Za drzwiami było słychać rozmowę na głos kobiecy i męski. Kobiecy należał do
baronowej; męski znałem dobrze, ale nie mogłem sobie przypomnieć, czyj jest.
- Przysięgłabym - mówiła baronowa - że utrzymuje z nią stosunki. Onegdaj
przysłał jej przez posłańca bukiet...
- Hum!... Hum!... - wtrącił głos męski.
- Bukiet, który ta obrzydliwa kokietka, dla oszukania mnie, kazała natychmiast
wyrzucić za okno...
- Przecież baron na wsi... tak daleko od Warszawy... - odparł mężczyzna.
- Ale ma tu przyjaciół - zawołała baronowa. - I gdybym nie znała pana,
przypuszczałbym, że pośredniczysz mu w tych bezeceństwach.
- Ależ, pani!... - zaprotestował głos męski.
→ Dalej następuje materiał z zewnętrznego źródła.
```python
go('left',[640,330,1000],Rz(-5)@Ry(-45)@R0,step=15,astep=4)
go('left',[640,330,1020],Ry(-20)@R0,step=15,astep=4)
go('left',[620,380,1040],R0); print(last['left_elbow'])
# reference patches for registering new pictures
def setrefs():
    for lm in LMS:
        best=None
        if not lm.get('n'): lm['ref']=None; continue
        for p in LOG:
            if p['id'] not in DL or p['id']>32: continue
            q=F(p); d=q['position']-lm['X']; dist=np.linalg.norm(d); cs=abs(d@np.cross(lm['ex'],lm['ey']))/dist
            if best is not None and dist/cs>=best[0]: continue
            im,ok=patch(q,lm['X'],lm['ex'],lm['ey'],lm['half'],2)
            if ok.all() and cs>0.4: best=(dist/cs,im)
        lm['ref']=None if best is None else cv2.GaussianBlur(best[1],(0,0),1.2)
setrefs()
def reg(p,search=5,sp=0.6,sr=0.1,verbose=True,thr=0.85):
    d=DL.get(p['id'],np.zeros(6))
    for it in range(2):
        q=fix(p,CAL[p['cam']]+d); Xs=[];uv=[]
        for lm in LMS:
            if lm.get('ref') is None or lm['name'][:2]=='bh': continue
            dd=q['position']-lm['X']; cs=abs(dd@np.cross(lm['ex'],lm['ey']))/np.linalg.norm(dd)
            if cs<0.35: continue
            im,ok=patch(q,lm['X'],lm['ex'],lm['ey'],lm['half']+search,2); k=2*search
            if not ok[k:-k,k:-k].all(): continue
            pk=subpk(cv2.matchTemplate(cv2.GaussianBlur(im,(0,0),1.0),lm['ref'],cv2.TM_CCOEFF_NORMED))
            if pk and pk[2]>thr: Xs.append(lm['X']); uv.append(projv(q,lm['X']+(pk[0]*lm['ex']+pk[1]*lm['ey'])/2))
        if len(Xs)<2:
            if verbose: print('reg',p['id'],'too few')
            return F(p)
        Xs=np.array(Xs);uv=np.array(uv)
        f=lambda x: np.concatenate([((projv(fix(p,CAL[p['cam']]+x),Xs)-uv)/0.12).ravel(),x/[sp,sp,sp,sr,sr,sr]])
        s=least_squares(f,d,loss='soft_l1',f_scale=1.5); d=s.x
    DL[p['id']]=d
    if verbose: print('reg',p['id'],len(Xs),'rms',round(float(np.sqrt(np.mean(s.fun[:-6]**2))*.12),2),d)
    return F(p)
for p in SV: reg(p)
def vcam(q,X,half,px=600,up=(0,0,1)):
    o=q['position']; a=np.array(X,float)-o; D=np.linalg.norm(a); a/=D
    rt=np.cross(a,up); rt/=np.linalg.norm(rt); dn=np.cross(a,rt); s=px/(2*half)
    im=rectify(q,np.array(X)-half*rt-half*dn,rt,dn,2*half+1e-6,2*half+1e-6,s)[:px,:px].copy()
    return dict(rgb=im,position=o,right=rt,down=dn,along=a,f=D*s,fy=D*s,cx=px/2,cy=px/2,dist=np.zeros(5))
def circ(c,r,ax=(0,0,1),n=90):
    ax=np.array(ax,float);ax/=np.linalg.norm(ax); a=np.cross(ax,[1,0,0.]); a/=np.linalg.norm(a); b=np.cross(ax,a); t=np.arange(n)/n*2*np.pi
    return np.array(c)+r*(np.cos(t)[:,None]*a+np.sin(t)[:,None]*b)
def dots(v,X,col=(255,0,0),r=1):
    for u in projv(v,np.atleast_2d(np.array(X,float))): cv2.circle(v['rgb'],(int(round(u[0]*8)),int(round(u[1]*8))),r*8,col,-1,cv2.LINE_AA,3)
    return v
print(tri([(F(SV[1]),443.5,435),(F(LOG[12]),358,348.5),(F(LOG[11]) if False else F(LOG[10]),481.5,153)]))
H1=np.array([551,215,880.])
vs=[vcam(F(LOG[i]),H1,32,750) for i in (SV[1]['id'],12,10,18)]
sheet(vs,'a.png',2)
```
I w tej samej chwili rozległy się dwa
pocałunki, sądzę, że w rękę.
- No, no, panie Maruszewicz, bez czułości!... Znam ja was. Obsypujecie
pieszczotami kobietę, dopóki wam nie zaufa, a potem trwonicie jej majątek i
żądacie rozwodu...
„Więc to Maruszewicz - pomyślałem. - Ładna para...”
- Ja jestem zupełnie inny - odparł ciszej męski głos za drzwiami i znowu
rozległy się dwa pocałunki, z pewnością w rękę.
Spojrzałem na eks-obywatela. Podniósł oczy do sufitu, a ramiona prawie do
wysokości uszu.
- Frant!... - szepnął wskazując na drzwi.
- Znasz go pan?...
- Bah!...
- Więc - mówiła baronowa w drugim pokoju - niechże pan zaniesie do Św.
Krzyża te dziewięć rubli na trzy wotywy, na intencję, ażeby Bóg go upamiętał...
Nie - dodała po chwili nieco zmienionym głosem. - Niech będzie jedna wotywa
za niego, a dwie za duszę mojej nieszczęśliwej dzieweczki...
Przerwało jej ciche szlochanie.
- Niechże się pani uspokoi!... - łagodnie reflektował ją Maruszewicz.
- Idź pan już, idź!... - odparła.
Nagle otworzyły się drzwi salonu i jak wryty stanął na progu Maruszewicz, za
którym ujrzałem żółtawą twarz i zaczerwienione oczy pani baronowej. Rządca i
306
ja podnieśliśmy się z krzeseł, Maruszewicz cofnął się w głąb drugiego pokoju i
widocznie wyszedł innymi drzwiami, a pani baronowa zawołała gniewnie:
- Marysia!... Marysia!...
Wbiegła dziewczyna w białym, jak wyżej, czepeczku, w ciemnej sukni i białym
fartuchu. W ubraniu tym wyglądałaby na dozorczynię chorych, gdyby jej oczy
nie rzucały za wiele iskier.
- Jak mogłaś wprowadzić tu tych panów? - zapytała ją baronowa.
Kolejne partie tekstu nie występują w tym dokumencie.